They were quiet for a moment. McGrath wiped his mouth with a napkin. "I'm sorry for your loss, Señor Renteria. Your brother was an important man in this town, a vital piece of the economy which sadly made him a target for the less-fortunate."
"He had a wife, at one time, but no children."
"Is there anything else I can do?" McGrath asked.
"No, Mr. Chief. Thank you for your time."
McGrath stood, shook Paolo's hand and left the café. Paolo dipped the last bite of the pastry's flaky dough and finished it while pondering how his conversation with Vasquez would go.
The cigar manufacturer was in an undesirable position, having cashed in the insurance policy on his factory to pay off debt just days before the fire consumed nearly all of his corporate assets, leaving Vasquez without a company and Paolo without a customer. Nevertheless, Paolo wanted to meet with the man whose family had partnered with the Renteria family for decades.
First, Vasquez took Paolo to the former site of the Vasquez factory on 22nd Street. It was nothing but an empty brick shell of a building with windows and doorways stained by soot. Mounds of rubble and debris surrounded the building; the charred insides had already been taken down and piled-up for removal.

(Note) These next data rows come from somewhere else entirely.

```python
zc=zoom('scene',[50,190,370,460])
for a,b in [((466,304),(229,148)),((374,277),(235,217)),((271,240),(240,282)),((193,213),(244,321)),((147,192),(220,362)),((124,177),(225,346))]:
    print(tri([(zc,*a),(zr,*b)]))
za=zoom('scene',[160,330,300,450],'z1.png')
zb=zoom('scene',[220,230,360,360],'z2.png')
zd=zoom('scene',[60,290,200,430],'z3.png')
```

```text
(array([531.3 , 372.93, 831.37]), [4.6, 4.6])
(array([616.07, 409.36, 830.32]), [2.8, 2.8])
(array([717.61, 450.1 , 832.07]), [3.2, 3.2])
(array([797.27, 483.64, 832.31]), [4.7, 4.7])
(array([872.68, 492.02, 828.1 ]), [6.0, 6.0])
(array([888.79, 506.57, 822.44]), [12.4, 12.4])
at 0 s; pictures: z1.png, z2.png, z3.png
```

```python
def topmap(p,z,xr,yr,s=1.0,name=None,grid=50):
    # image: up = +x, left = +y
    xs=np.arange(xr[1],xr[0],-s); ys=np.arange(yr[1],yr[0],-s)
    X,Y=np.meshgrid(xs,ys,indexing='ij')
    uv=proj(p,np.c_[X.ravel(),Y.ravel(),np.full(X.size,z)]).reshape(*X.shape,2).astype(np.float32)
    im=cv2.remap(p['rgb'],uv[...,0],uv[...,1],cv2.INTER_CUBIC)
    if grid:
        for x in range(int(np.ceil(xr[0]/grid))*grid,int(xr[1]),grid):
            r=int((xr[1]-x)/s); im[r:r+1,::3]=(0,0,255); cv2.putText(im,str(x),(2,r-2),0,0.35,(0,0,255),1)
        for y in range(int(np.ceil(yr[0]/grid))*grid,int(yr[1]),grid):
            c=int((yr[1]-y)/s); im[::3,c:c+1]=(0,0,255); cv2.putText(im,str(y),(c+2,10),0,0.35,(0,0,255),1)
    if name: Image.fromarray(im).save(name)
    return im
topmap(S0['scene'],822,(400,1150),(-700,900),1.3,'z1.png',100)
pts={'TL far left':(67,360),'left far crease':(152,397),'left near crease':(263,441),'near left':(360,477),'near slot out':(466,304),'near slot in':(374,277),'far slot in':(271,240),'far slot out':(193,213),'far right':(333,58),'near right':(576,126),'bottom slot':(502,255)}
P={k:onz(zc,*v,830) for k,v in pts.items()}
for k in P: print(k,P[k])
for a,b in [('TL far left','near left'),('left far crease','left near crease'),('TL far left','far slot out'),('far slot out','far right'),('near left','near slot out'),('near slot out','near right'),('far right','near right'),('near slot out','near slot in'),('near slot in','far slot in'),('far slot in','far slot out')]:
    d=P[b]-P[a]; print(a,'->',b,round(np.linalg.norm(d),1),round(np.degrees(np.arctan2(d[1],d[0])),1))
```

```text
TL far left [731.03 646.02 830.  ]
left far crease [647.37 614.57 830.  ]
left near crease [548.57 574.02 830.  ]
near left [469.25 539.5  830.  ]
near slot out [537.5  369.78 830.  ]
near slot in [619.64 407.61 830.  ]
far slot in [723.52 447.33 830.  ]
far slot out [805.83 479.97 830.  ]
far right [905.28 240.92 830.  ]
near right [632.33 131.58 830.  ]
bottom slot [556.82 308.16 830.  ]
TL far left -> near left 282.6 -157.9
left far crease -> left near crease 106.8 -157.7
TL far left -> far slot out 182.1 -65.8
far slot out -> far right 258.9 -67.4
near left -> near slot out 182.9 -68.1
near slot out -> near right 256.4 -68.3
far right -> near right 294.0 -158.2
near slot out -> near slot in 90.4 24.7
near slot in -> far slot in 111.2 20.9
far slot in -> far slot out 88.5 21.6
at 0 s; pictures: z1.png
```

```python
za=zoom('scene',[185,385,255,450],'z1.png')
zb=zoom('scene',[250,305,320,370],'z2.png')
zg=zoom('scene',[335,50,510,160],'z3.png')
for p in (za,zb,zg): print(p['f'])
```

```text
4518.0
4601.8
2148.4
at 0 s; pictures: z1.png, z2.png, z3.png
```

"My lifelong empire," Vasquez lamented. "My father's empire. Gone."
They were silent as they stood over the ashes.
Vasquez said, "This business of tobacco has always been a family affair."
"And where will this business take your family now?"
Vasquez turned away from the crumbled ruins. "To the La Paz factory, where I will begin work as their foreman. It's quite a step down from ownership, but it keeps me in the business, and a roof over my family."
"I have almost two tons of the best tobacco in Cuba."
"And I wish it were mine," Vasquez smirked. "But alas, I am in no position to buy it."
"What about the La Paz factory?"
Vasquez shook his head. "Eduardo La Paz has been buying his leaves from the Herrera plantation for years."
Paolo nodded. Antonio Vasquez had confirmed his fears - his days of doing business with Vasquez and Company were over.
"I'm sorry, Paolo," Vasquez said. "And I'm sorry about your brother. He was a vital component of Tampa commerce." Vasquez never told Paolo that he was happy to be free of the Renteria family. That Armando had been a manipulative menace to the family business and had continuously marginalized Vasquez's authority. Paolo would never know that his brother Armando had actually conspired, and failed, to have Vasquez killed.
"Thank you, Don Antonio," Paolo said as they shook hands. It was time to move on.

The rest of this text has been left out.